Что касается манора Дизби, то там дело обстояло совсем особым образом. Дружины графа Пемброка дрогнули не потому, что испугались мужиков. Нет, они испугались совсем другого: мужицкое войско навстречу им вывел человек, который не достигал пояса любого из них. Первыми бросили оружие суеверные наемники — французы. Потом побежали и англичане — им почудилось, что сбывается предсказание старых песен:
Он же, Уилльям Морле, в первый же день, как потянуло дымом и гарью от пылающего Стратфордского аббатства, принялся готовить своих людей. Девять дней они точили мечи и алебарды и острили копья.
Сеньор поклялся не пропустить мужиков дальше в Лондон, а всех до одного положить здесь, на этой дороге. Замковый капеллан надел сеньору де Гу на шею освященный образок и отслужил молебен, точно рыцарь отправлялся отвоевывать гроб господень у неверных.
Однако обо всем этом стало известно только потом, а утром 10 июня, выехав на дорогу близ манора Морле, Лионель увидел конный отряд рыцарей, ощетинившийся во все стороны длинными копьями. За рыцарями, припав на одно колено, стояли лучники.
Аллан Тредер, начальник эссекского ополчения, снял шапку и перекрестился.
— Господь не допустит несправедливости! — крикнул он. — Все сидящие на конях, выезжайте вперед! Нам нужно окружать дворян!
Затем он кликнул лучников:
— Правда, у нас нет по шести и по восьми стрел в колчанах, как у господ, но зато людей наших значительно больше!

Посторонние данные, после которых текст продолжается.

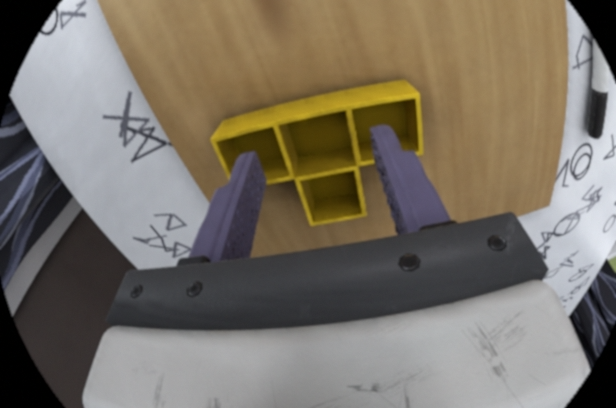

На призыв начальника Лионель первым рванулся вперед, отчаянно дергая поводья. Было весело смотреть на этого красивого молодца, когда он понесся стрелой прямо на чернеющие впереди пики.
Еще несколько человек, ободренные его примером, погнали на дорогу своих лошадок. Однако Лионель, не доезжая пол-лье до господского отряда, круто свернул в лес. В этот день к эссексцам он больше не вернулся.
Привязав коня к дереву, он стал ногами на седло и, защитив рукой глаза от солнца, внимательно следил за тем, что творится на дороге.
Все реже и реже поднимались рыцарские мечи, однако и из мужиков то один, то другой с криком валился на дорогу. Замковые вилланы выпускали по двадцати стрел за одну минуту; луки их были выше человеческого роста, и сердце Лионеля испуганно колотилось в груди. Потом он услышал дикий крик. Целый поток эссексцев хлынул на дорогу.
— За короля и общины! — кричали мужики.
Лионель отвязал коня, вскочил в седло и опрометью помчался по лесу в сторону Лондонского тракта.
Под рыцарем де Гу убили коня, но он пеший сражался до тех пор, пока ему служили руки и ноги. Шлем был расколот на его голове, а панцирь разбит ударами тяжелых дубинок. Видя это, рыцарь Роберт де Сель сам сошел с коня; они стали с сеньором де Гу спина к спине и рубились до последнего издыхания.
Мужики кричали Роберту де Сель, чтобы он сдался. Он по рождению был низкого звания и на полях Франции заслужил себе золотые шпоры.
— Сдавайся, Роберт де Сель! Твои родичи еще живы в деревне Бернет! — кричали мужики. — Ты получишь у нас звание начальника!